Statt dessen werden die Leser auf die offiziellen Pressemitteilungen verwiesen, Kommentare sind zu diesem Posting nicht möglich. Hans Kullin (Media Culpa) hat für diese Strategie ein gewisses Verständnis und lobt wie auch Shel Holtz, dass im Blog zumindest erläutert wird, warum das Unternehmen auf diesem Kanal nicht zum Thema kommunizieren möchte. Dennoch ist es für Shel schwer nachvollziehbar, dass ein bedeutsames Thema nicht im Blog stattfindet.

Meiner Meinung nach wäre es sicher konsequent, auf ausnahmslos auf alle aktuellen Ereignisse in einem etablierten Blog einzugehen.
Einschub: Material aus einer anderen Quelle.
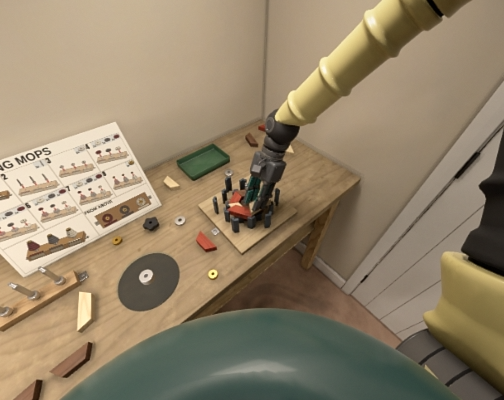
Andererseits verstehe ich die Vorsicht: So dürften auch Beiträge wie die von Shel vorgeschlagenen für heftige Auseinandersetzungen in den Kommentaren sorgen. In solchen Situationen besteht die Gefahr, dass Diskussionen im Blog nicht zu Lösungen führen, sondern für noch mehr scharfe Töne sorgen. Es gibt sicher Situationen, in denen es besser ist, wenn zwei Parteien - hier also Manager und Arbeitnehmervertreter - direkt miteinander sprechen und Lösungen suchen. Hauptproblem dürfte jedoch sein, dass vermutlich so viele Kommentare geschrieben worden wären, dass diese für das Unternehmen nicht mehr zu überschauen gewesen wären und deshalb keine ideale Diskussion hätte stattfinden können. Zumal in einer solchen Krise allein schon die Anfragen der klassischen Medien kaum bewältigt werden können.
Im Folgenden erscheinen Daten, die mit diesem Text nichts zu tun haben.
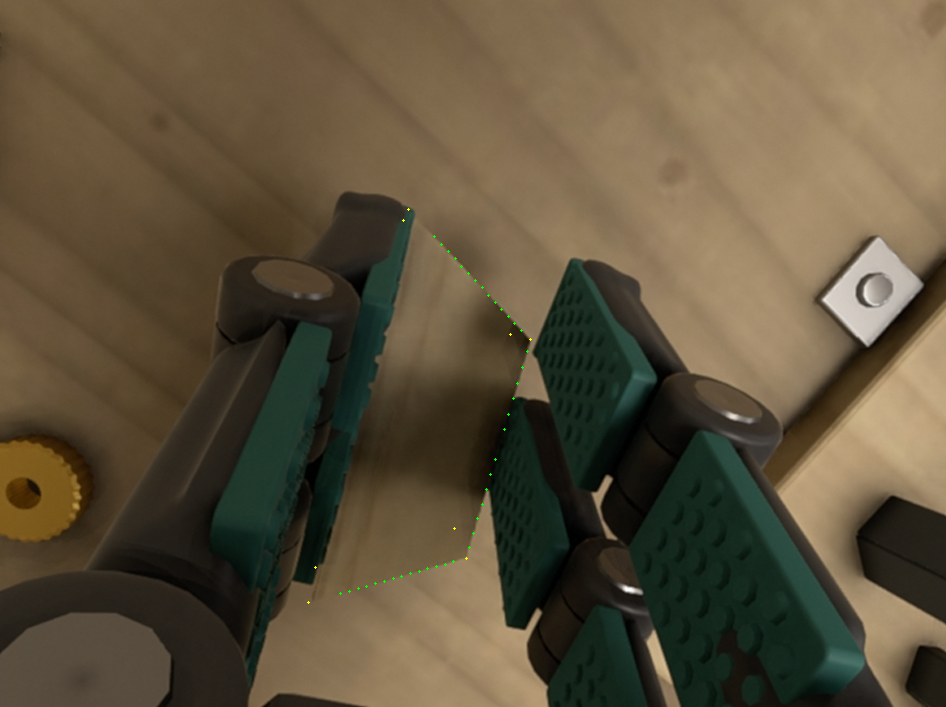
Auf journalistischer Seite empfinde ich die Idee des Wall Street Journal, den Streik mit einem eigenen Weblog zu begleiten, inzwischen als onlinejournalistischen state-of-the-art für sehr bedeutsame Ereignisse. So können sehr schnell auch kleinere Themen veröffentlicht werden, und für die Leser wird sehr übersichtlich nachvollziehbar, wie sich das gesamte Thema Schritt für Schritt entwickelt. Während die Journalisten teilweise mehrmals in der Stunde posteten, blieb die Zahl der Kommentare jedoch relativ gering. Dennoch empfinde ich das Blog als ein interessantes Modell, das in ähnlicher Form in den vergangenen Monaten immer wieder angewandt wurde, beispielsweise auch von der ZEIT zum G8-Gipfel.